А после обеда похоронная процессия уже стояла перед домом: цилиндры и меховые шапки, модные шляпки и теплые головные платки темнели на ярком фоне снежно-серого неба. Прибыло и духовенство, все в черном и красном, а сверху белые накидки с зубчиками по краям - в таком виде шагал священник по белому снегу. И крупный, молодой, косматый бурый пес прыгнул навстречу ему и облаял, как проезжающую телегу. И, если можно так выразиться, он не так уж сильно ошибался, поступив подобным образом; ведь и вправду в этот момент в приближающихся людях не чувствовалось ничего священного, и более того ничего человеческого, а было лишь тяжеловесное движение механической стороны их существа по гладкому тротуару.
Но затем началось неземное. Спокойный бас затянул пленительную печальную песню, в которой я понял только незнакомые слова о сладчайшей Марии, затем вступил лучистый светло-коричневый каштановый баритон, потом еще один голос, и перекрыл все тенор, а из дверей тем временем все шли и шли женщины в черных платках, бледно-золотым светом сияли свечи на фоне зимнего неба и блестела медная утварь. Так и хотелось заплакать, по той простой причине, что тебе уже за тридцать.

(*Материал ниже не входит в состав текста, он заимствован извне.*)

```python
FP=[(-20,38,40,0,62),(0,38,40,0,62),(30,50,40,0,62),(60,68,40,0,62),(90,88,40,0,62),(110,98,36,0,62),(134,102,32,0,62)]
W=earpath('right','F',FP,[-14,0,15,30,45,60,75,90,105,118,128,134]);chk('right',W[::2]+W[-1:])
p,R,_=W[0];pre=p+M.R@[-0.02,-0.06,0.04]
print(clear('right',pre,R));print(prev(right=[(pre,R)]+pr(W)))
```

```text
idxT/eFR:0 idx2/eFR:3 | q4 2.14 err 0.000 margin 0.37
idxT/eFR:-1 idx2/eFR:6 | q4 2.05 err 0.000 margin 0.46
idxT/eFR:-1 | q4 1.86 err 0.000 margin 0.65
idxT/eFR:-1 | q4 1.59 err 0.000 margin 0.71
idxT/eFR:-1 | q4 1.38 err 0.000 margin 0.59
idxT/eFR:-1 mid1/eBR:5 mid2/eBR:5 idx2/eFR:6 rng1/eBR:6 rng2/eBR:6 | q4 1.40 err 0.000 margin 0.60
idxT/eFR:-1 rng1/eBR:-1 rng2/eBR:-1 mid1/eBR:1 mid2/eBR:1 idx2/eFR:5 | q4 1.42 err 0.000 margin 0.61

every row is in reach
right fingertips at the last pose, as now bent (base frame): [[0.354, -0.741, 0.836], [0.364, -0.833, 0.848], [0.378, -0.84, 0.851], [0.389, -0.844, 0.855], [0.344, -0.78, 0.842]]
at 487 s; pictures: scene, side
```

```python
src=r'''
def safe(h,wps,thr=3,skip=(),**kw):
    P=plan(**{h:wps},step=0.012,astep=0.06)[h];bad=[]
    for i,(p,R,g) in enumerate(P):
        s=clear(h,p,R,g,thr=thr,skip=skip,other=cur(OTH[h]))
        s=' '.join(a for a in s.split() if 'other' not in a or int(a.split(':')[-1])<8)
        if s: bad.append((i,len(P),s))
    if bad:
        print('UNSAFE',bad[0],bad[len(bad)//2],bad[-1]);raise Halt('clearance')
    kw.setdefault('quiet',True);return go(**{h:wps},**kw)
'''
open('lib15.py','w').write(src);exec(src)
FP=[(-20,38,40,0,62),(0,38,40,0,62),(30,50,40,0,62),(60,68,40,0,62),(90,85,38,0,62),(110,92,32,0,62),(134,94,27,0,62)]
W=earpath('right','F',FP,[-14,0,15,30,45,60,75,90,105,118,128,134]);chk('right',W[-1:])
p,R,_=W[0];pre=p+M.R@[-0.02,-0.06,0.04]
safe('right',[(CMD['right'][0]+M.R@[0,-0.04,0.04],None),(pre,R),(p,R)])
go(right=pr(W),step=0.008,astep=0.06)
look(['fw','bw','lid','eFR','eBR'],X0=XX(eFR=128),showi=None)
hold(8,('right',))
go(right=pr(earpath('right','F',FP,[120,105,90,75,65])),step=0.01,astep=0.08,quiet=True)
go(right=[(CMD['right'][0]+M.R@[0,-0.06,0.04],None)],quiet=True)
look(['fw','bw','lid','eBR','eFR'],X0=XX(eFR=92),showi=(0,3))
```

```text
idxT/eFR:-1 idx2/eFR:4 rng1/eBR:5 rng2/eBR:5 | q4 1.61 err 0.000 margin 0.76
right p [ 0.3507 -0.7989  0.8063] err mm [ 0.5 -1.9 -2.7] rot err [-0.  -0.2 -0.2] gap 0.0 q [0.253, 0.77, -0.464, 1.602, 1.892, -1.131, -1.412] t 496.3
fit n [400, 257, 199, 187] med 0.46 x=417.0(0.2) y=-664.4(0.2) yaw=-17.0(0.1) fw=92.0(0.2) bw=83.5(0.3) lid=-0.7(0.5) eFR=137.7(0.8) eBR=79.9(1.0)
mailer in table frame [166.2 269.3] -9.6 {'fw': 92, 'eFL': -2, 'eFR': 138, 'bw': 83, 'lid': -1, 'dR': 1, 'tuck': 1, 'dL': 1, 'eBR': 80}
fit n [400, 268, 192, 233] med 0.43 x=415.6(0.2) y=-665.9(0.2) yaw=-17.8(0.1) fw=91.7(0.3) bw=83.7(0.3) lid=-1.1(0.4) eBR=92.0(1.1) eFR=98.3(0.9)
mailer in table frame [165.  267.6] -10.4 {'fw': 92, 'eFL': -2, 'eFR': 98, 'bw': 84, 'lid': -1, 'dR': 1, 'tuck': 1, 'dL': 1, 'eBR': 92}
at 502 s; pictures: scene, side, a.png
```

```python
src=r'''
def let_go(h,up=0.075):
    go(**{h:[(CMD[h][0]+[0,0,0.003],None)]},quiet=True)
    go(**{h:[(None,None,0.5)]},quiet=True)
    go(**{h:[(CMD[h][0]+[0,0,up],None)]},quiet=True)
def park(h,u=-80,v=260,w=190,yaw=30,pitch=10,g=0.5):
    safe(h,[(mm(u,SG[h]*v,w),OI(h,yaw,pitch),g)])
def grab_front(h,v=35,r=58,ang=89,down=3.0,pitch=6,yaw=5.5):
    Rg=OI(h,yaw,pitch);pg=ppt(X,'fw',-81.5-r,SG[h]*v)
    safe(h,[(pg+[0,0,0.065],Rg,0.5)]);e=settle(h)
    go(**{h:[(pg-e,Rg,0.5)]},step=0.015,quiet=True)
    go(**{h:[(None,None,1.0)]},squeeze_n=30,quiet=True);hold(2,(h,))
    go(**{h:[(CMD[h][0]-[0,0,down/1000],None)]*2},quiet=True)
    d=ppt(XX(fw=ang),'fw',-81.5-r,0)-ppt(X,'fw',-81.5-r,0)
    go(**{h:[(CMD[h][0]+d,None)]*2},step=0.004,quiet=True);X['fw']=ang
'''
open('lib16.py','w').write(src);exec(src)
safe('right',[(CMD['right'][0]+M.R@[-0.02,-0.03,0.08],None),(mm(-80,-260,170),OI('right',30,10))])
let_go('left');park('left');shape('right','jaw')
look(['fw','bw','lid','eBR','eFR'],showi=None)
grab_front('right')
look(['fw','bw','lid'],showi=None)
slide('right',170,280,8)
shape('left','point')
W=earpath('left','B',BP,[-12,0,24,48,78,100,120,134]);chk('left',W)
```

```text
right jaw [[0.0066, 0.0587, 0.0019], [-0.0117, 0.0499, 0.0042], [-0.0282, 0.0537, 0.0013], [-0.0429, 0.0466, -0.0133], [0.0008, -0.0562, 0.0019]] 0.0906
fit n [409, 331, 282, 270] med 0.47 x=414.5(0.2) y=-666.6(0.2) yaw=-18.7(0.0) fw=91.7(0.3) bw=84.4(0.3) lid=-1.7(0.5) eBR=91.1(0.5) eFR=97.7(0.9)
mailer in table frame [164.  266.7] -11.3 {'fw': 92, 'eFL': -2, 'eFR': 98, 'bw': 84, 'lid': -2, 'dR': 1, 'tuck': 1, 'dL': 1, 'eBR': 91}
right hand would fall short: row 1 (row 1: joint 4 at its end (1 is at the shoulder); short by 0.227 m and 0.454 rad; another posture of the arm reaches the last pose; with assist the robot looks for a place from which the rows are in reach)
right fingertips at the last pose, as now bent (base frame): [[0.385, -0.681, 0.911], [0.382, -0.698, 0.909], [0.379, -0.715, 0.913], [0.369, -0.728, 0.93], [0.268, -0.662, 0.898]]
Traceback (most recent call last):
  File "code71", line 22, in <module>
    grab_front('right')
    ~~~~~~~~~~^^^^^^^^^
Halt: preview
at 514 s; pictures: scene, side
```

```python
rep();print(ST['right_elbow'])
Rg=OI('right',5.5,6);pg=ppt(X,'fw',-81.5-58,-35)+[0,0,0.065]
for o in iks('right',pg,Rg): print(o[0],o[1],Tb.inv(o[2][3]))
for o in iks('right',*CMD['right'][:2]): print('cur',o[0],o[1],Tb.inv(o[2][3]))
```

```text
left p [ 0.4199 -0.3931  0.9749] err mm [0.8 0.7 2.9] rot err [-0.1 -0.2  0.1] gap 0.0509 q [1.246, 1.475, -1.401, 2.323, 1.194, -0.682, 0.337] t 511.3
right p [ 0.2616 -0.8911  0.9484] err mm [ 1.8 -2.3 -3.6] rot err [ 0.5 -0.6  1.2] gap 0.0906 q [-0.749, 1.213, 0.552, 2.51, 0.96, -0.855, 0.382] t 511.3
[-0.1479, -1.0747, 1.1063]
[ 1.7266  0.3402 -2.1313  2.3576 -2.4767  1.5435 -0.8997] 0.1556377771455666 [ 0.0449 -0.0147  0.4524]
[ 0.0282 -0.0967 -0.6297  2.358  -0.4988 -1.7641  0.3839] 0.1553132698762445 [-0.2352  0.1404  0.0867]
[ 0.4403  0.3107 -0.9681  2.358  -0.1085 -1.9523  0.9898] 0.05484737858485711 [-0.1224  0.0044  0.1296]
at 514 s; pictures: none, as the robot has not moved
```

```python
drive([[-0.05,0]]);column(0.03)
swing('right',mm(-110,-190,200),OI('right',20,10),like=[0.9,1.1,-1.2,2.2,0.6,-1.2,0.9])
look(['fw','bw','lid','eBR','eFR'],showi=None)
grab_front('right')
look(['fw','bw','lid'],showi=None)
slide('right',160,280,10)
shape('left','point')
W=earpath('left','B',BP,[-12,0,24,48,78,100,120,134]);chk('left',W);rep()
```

А отчасти может быть и потому, что позади похоронной процессии мальчишки возились и толкали друг друга. - Или же потому, что честный молодой человек, хозяин собаки, так прямо и неподвижно смотрел поверх голов на святую подмогу, что поневоле задумаешься - почему. И попросту все было боязливо наполнено обстоятельствами, вызывавшими сомнения, словно буфет фарфоровой посудой. И я действительно не мог больше оставаться сам по себе, но не знал, куда мне приткнуться, когда, скорей всего благодаря случаю, я, находясь в гуще толпы, заметил, что взволнованный происходящим молодой человек заложил одну руку за спину и его большой бурый пес принялся играть ею. Резвясь он покусывал ее и лизал теплым языком, приглашая поиграть с ним. Затаив дыхание, я стал ждать, что же будет. Прошло некоторое время, вся фигура молодого человека, застывшая в неясном воодушевлении, оставалась неподвижной, а рука наконец зашевелилась, обрела самостоятельность и принялась играть с собакой, причем хозяин об этом и не подозревал. И это вновь привело мою душу в порядок, хотя и не могло служить достаточным основанием для этого. Тогда, в том окружении, на которое я себя обрек, она легко переходила из состояния беспорядка в состояние порядка и обратно, даже когда для этого не было, казалось бы, никаких причин. Смесью приятных и неприятных ощущений пронизало меня ожидание рукопожатий соседок, которые предстояли мне после погребения вместе со стаканчиком их сомнительной домашней водки и приличествующими случаю словами, на которые нечего и возразить: что несчастье сближает людей, или что-нибудь в этом роде.